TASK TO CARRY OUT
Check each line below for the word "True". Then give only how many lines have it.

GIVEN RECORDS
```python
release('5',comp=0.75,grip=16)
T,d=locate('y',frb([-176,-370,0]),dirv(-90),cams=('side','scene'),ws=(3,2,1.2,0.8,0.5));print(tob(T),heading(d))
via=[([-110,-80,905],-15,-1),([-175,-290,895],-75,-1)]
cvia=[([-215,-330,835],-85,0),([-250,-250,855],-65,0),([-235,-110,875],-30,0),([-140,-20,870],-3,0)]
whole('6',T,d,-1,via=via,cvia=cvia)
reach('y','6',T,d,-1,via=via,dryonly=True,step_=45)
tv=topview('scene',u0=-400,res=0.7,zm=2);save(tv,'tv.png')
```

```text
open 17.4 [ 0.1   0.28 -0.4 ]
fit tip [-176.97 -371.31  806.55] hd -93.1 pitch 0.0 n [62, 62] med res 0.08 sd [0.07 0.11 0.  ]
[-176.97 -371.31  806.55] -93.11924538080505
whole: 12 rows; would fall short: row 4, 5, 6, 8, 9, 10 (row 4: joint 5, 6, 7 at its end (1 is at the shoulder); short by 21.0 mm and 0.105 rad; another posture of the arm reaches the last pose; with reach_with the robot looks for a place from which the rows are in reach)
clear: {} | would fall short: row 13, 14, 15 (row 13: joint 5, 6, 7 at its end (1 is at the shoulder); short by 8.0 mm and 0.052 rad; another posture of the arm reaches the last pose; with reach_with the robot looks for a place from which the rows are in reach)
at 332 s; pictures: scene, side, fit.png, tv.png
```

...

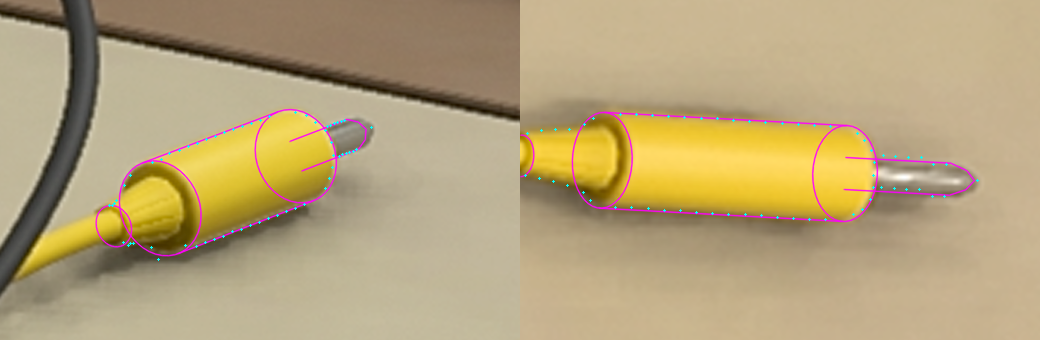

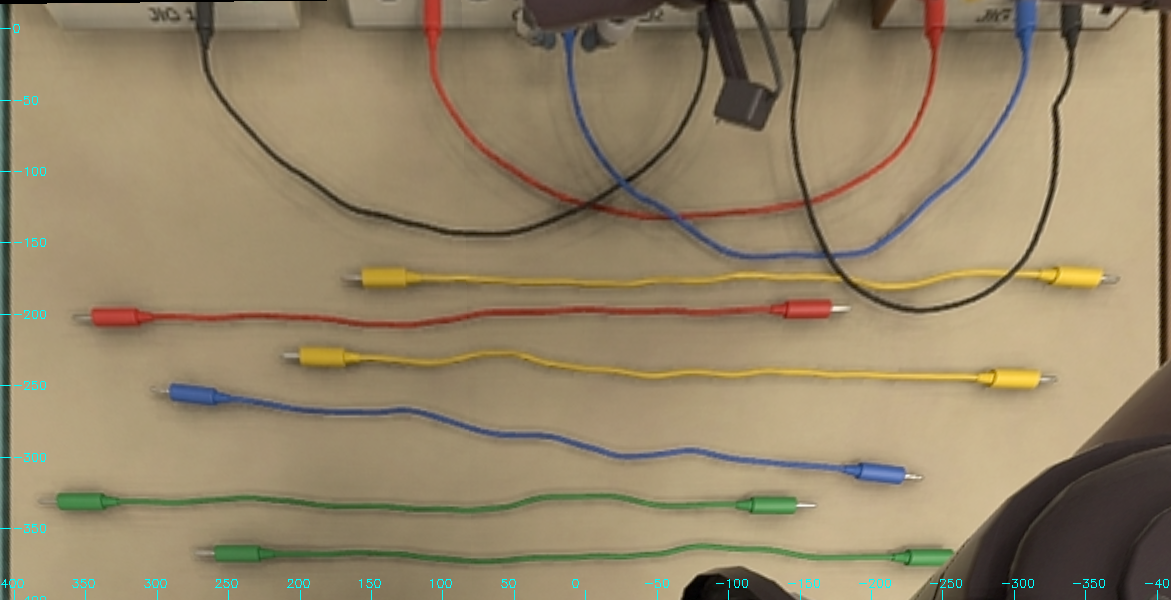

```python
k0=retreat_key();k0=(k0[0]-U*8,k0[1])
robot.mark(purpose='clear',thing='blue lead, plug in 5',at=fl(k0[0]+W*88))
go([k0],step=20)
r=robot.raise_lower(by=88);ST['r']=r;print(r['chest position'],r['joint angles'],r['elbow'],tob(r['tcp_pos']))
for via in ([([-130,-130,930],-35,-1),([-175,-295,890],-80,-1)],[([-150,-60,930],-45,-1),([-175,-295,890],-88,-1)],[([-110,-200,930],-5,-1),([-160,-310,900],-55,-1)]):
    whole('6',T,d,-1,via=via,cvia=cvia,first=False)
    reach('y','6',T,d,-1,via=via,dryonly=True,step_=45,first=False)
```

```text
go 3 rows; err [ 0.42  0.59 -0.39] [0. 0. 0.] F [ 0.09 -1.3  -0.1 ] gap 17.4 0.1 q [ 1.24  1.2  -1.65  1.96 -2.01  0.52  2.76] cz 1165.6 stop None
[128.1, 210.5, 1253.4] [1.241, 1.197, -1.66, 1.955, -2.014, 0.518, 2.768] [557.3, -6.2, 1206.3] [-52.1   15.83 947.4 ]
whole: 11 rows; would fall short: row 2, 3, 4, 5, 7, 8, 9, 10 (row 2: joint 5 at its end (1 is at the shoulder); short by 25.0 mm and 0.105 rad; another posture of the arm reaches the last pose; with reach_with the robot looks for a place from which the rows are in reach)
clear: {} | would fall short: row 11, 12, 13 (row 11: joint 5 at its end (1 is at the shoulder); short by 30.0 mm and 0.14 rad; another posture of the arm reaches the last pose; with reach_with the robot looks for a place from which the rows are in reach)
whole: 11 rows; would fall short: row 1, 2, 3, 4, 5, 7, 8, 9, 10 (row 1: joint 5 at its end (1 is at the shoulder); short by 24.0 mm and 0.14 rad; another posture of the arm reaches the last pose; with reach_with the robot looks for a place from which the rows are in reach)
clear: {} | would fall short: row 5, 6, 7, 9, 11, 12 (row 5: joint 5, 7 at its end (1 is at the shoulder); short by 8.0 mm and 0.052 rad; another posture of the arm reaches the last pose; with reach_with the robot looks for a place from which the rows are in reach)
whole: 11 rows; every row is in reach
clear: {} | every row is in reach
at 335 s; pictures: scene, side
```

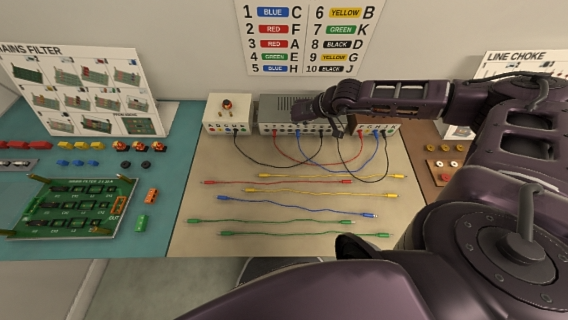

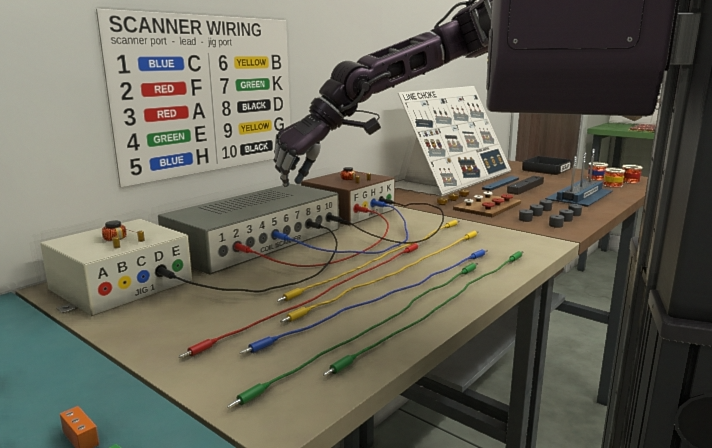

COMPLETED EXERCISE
2